Y así ha estado los últimos años, «en el bucle», como ella lo llama, escondiendo botellas, pensando en la próxima copa: «Llega un momento en que todo te da igual. Al fin y al cabo eres un incordio para todo el mundo y piensas ¡qué más da!». La experiencia en la comunidad le ha servido para tomar realmente conciencia: «A plantearme las barbaridades que hice. Algunas incluso que ya no llegaré a recordar».
Como la lejía
Pese a que los años de embriaguez supusieron a la larga una condena de la que intentan recuperarse, no se engañan: «Lo echo de menos -dice Triki-. Me encanta el vino, su sabor y el efecto que produce. Pero sé que, para mí, es como si bebiera lejía. No la puedo tomar». Iago recuerda que lo pasó muy mal, pero también cuando lo pasó muy bien; «al principio», evoca, «aunque luego cambiaron las tornas». La tentación nunca está muy lejos.
Los tres se enfrentan ahora a las tóxicas fechas navideñas, a una incitación permanente al consumo de alcohol: «Para mí es más peligroso después.

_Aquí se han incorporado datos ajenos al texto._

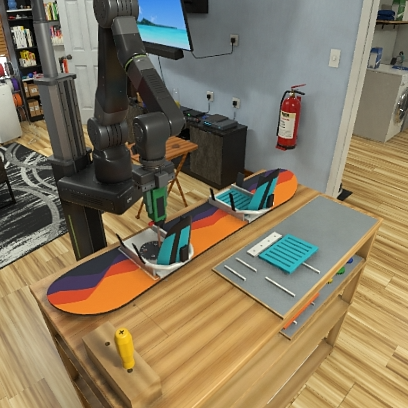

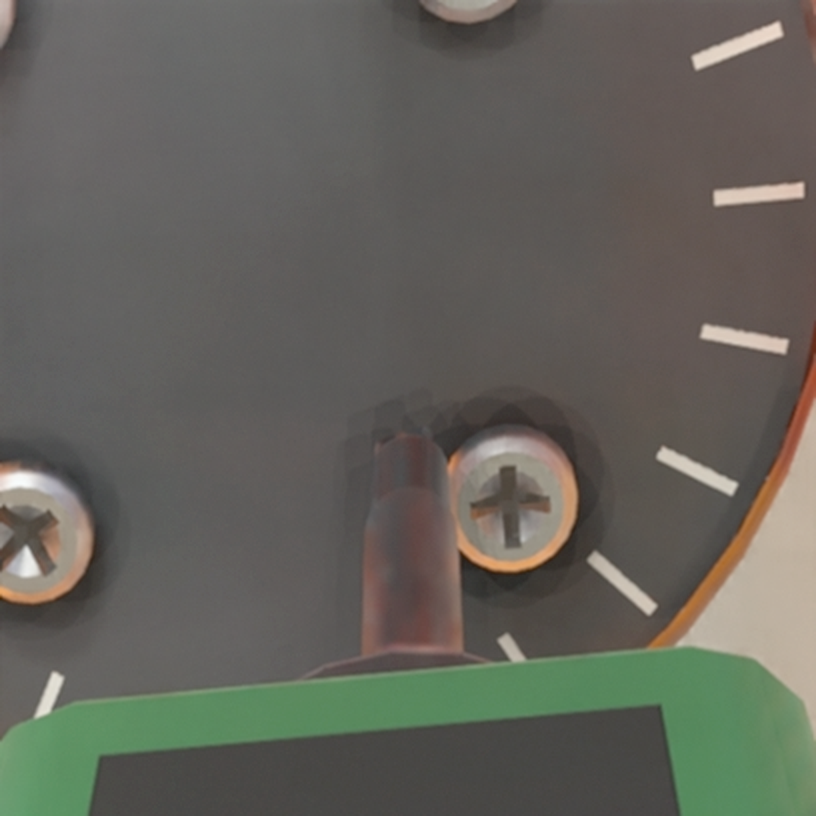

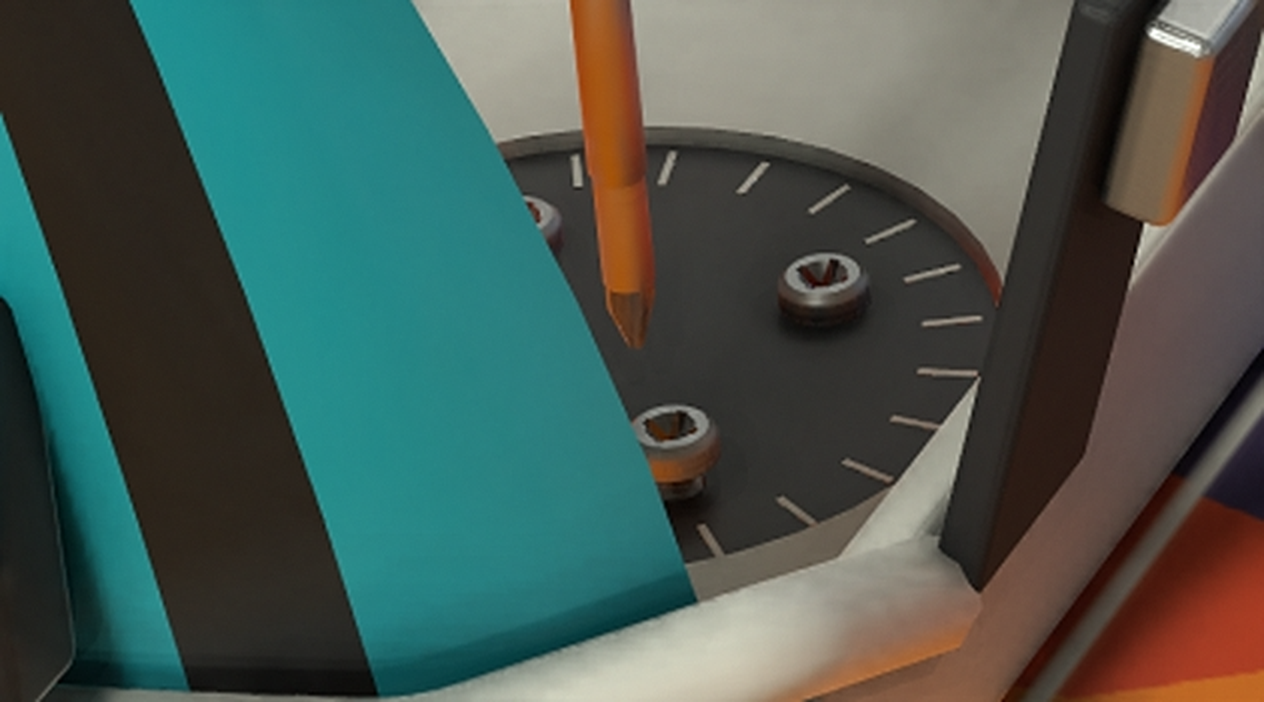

Estos días estás con las defensas altas, preparada -dice María-. El peligro viene cuando bajas la guardia». Triki dice que tiene preparado su cava sin alcohol, para celebrar con la familia, mientras Iago apunta que él se siente seguro: «He aprendido a disfrutar de las cosas sin tomar sustancias. La vida no puede girar en torno a la botella».
La parte común
Hay una parte común en los tres relatos: no hubieran sido capaces de salir sin el apoyo y la presión de sus familias; tampoco lo habrían conseguido sin el aislamiento que supuso el ingreso en una comunidad terapéutica que tuvieron que costearse: «Es necesario que se cree al menos una en Galicia que cuente con todas las garantías», insiste Iago. «El tratamiento ambulatorio no es suficiente», confirma Triki.
Y, pese a todo lo que han pasado, ninguno de los tres se considera un enfermo: «No creo que sea una enfermedad. Es una adicción», dice María. «Pensar que sufro una enfermedad es como admitir que no puedo hacer nada para solucionarlo. Y está claro que, cambiando tus hábitos, tus conductas, puedes salir adelante», concluye Iago. «Es una pena que hayan tenido que pasar estos 20 años para darme cuenta».